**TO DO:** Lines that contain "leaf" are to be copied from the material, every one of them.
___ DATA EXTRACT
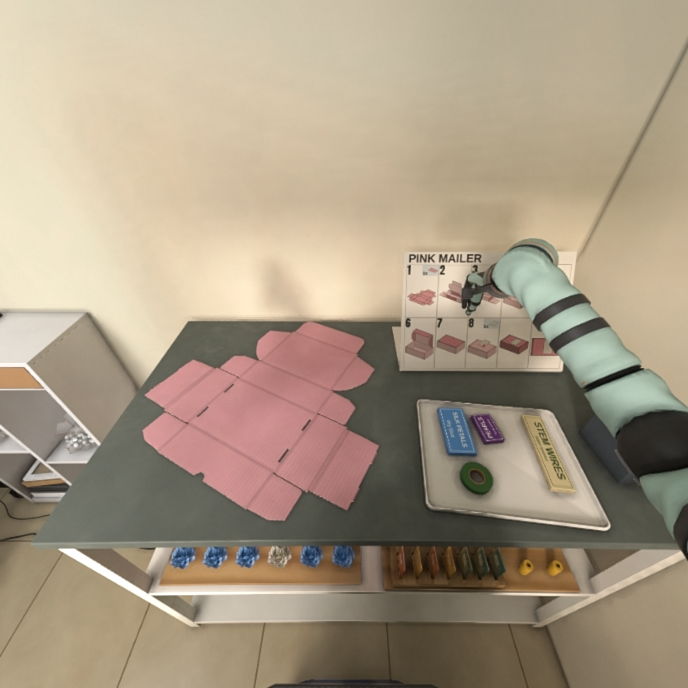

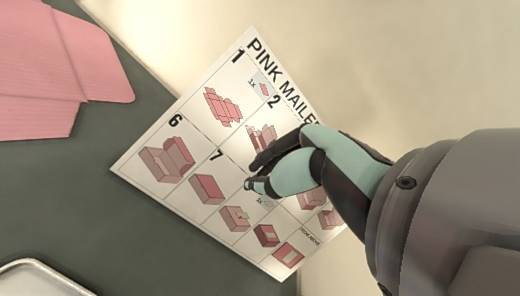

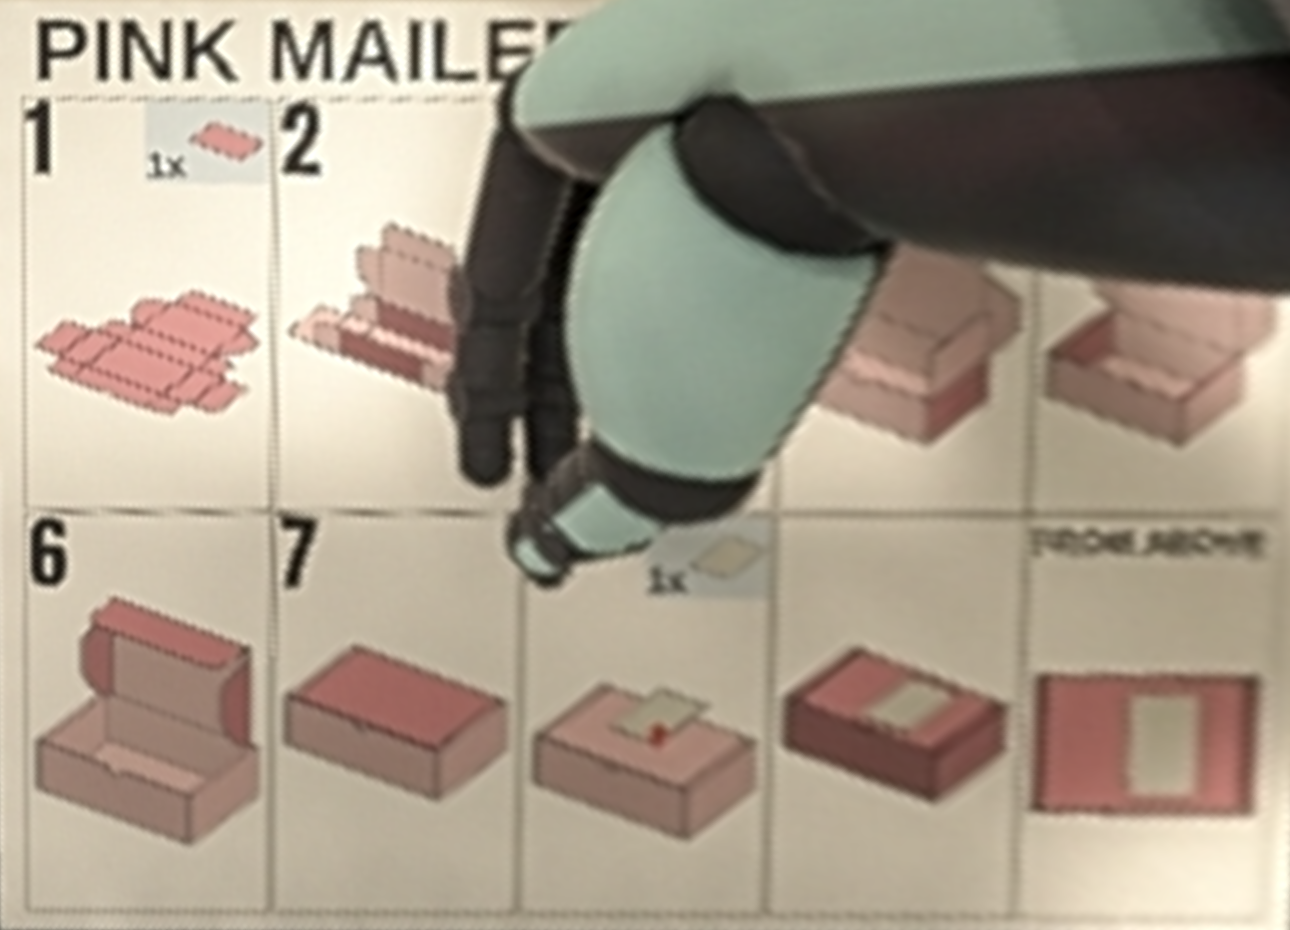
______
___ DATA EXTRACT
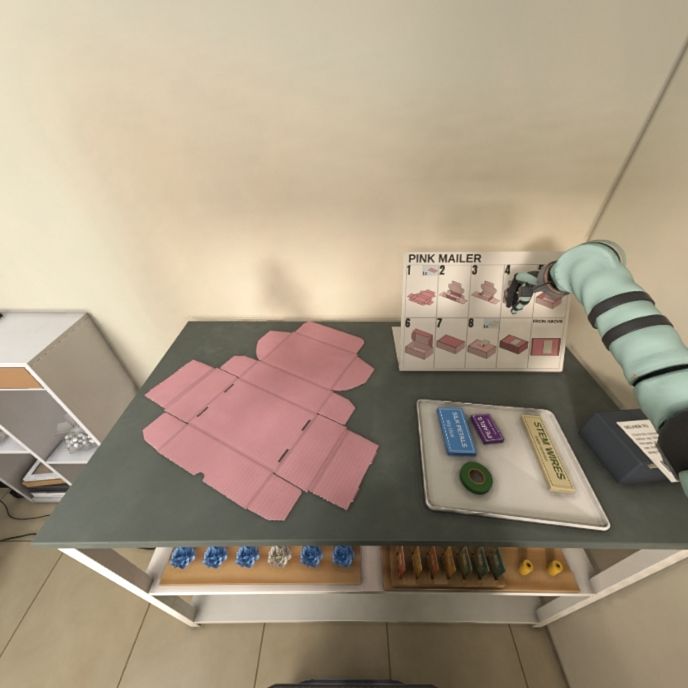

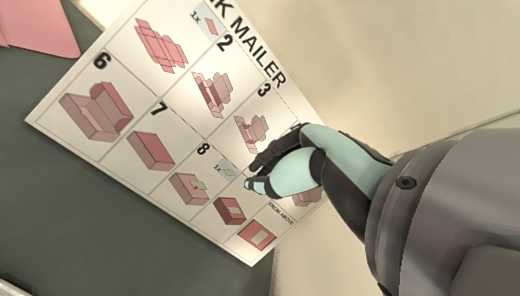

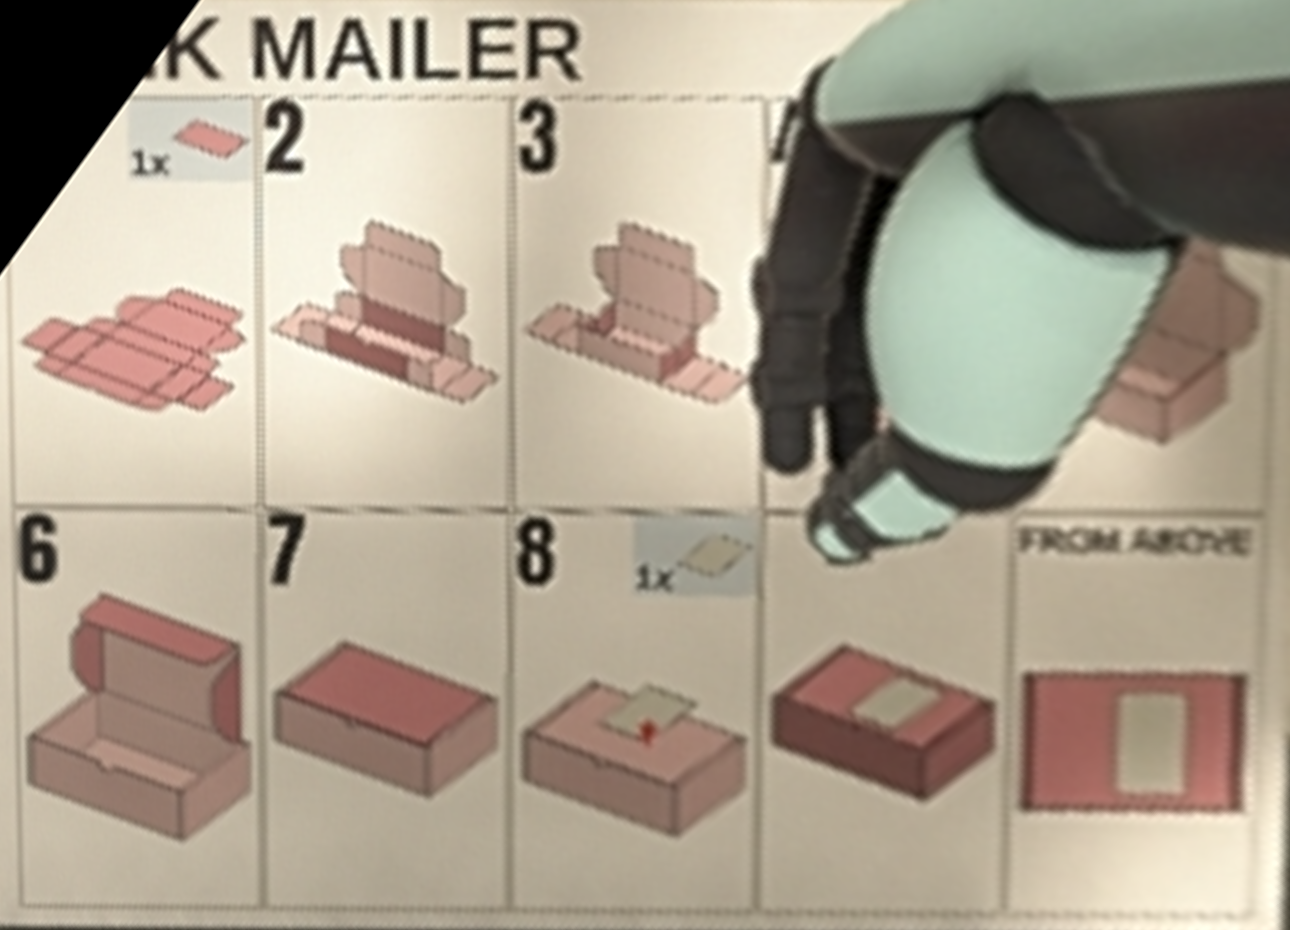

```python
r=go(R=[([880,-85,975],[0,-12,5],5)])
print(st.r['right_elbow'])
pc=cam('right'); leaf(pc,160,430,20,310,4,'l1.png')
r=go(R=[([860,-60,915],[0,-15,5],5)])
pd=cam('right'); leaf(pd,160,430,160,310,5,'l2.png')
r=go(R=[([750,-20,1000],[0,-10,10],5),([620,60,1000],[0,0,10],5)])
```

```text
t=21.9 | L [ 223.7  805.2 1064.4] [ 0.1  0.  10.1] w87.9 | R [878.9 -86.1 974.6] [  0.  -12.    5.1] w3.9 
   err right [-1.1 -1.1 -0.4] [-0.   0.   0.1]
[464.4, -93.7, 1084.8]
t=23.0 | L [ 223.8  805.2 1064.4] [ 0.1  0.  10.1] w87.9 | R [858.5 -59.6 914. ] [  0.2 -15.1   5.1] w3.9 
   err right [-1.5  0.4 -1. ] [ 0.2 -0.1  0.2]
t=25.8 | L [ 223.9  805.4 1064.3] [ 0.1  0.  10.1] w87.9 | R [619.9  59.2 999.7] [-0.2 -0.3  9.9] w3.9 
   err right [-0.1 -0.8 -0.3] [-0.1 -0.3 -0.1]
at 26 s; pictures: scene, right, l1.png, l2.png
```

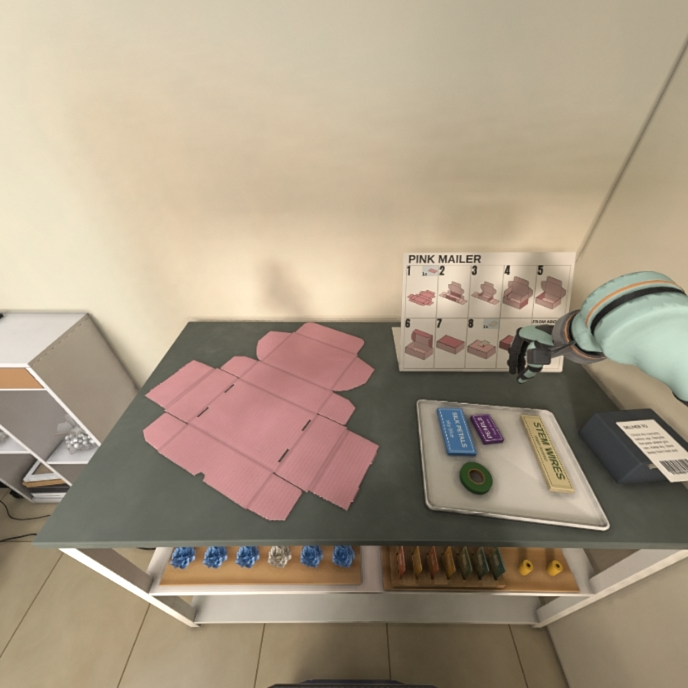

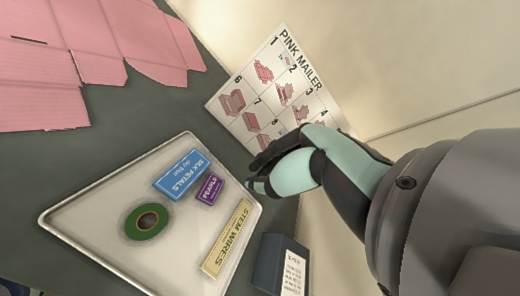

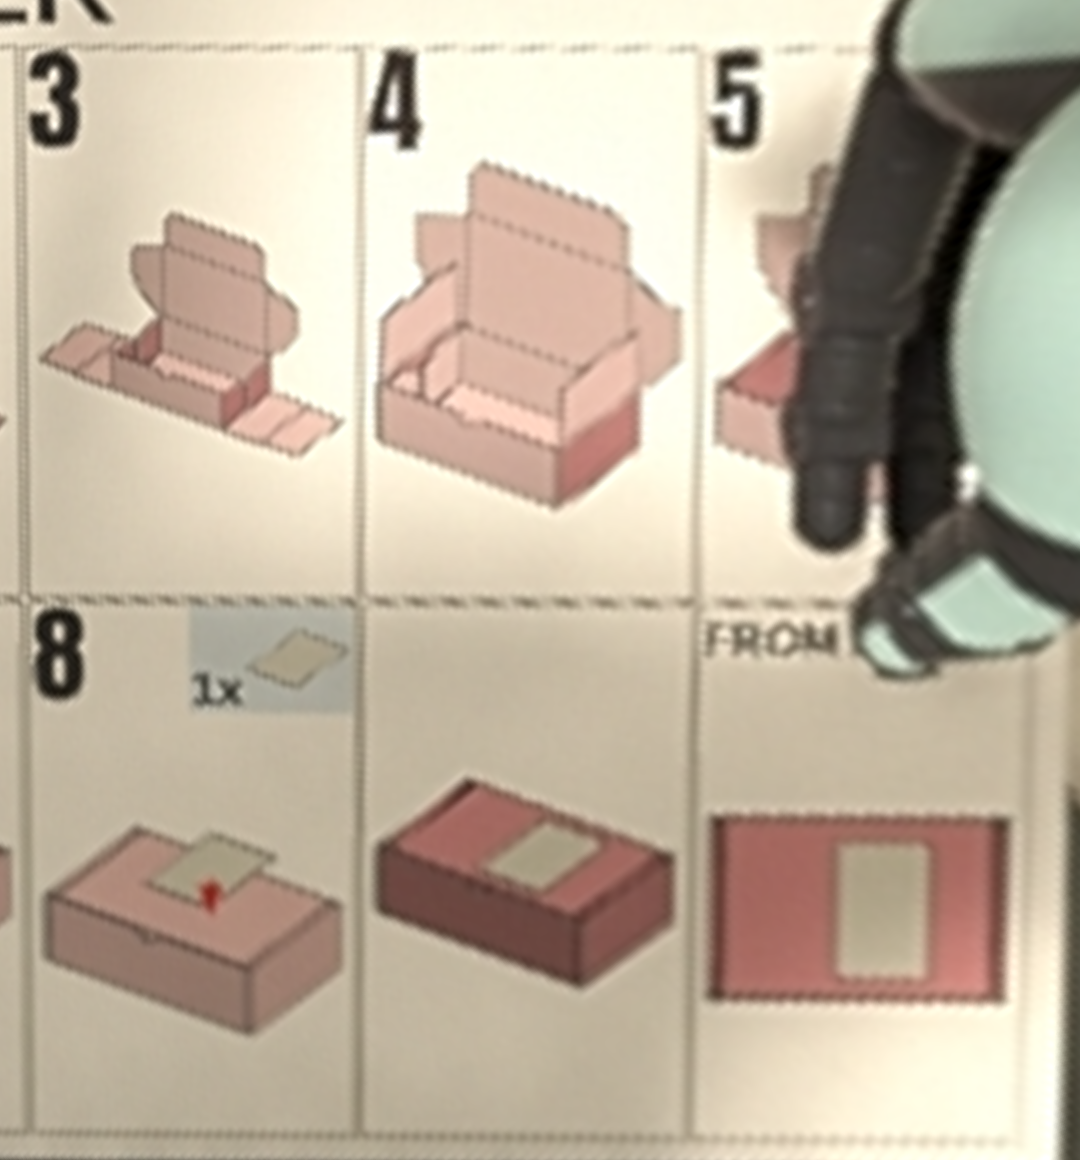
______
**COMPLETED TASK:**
pc=cam('right'); leaf(pc,160,430,20,310,4,'l1.png')
pd=cam('right'); leaf(pd,160,430,160,310,5,'l2.png')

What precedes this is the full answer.